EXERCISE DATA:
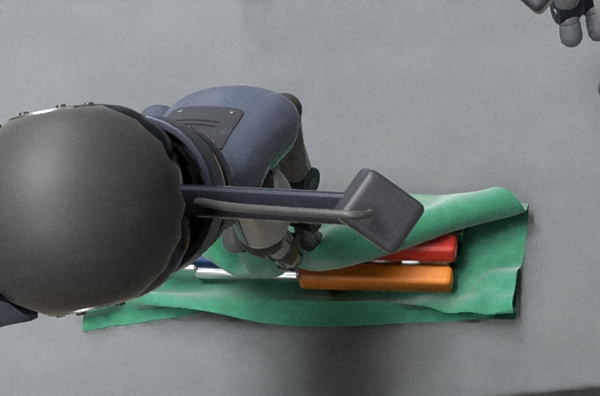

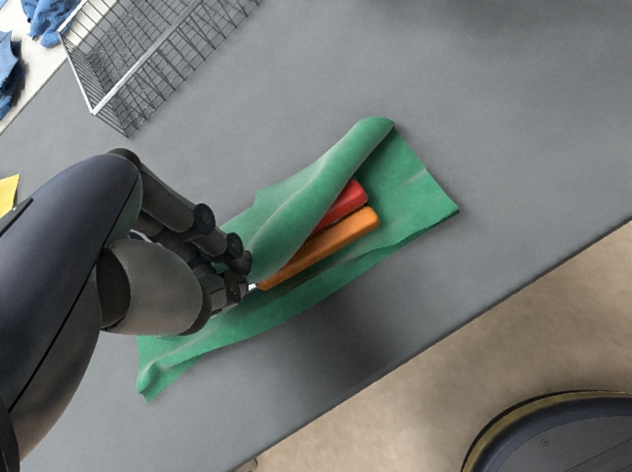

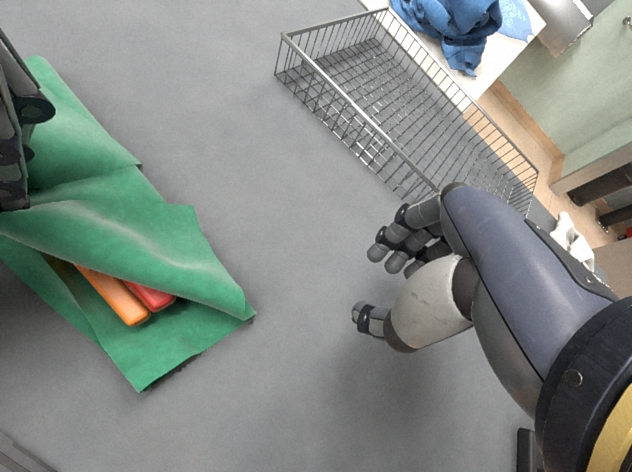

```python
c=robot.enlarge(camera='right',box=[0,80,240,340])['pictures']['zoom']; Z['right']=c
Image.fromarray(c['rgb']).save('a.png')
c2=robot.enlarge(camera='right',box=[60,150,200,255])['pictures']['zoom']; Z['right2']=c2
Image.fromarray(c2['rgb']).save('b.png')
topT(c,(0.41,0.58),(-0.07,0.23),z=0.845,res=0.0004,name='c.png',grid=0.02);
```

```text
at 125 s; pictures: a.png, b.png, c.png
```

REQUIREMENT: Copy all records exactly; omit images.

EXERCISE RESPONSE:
```python
c=robot.enlarge(camera='right',box=[0,80,240,340])['pictures']['zoom']; Z['right']=c
Image.fromarray(c['rgb']).save('a.png')
c2=robot.enlarge(camera='right',box=[60,150,200,255])['pictures']['zoom']; Z['right2']=c2
Image.fromarray(c2['rgb']).save('b.png')
topT(c,(0.41,0.58),(-0.07,0.23),z=0.845,res=0.0004,name='c.png',grid=0.02);
```

```text
at 125 s; pictures: a.png, b.png, c.png
```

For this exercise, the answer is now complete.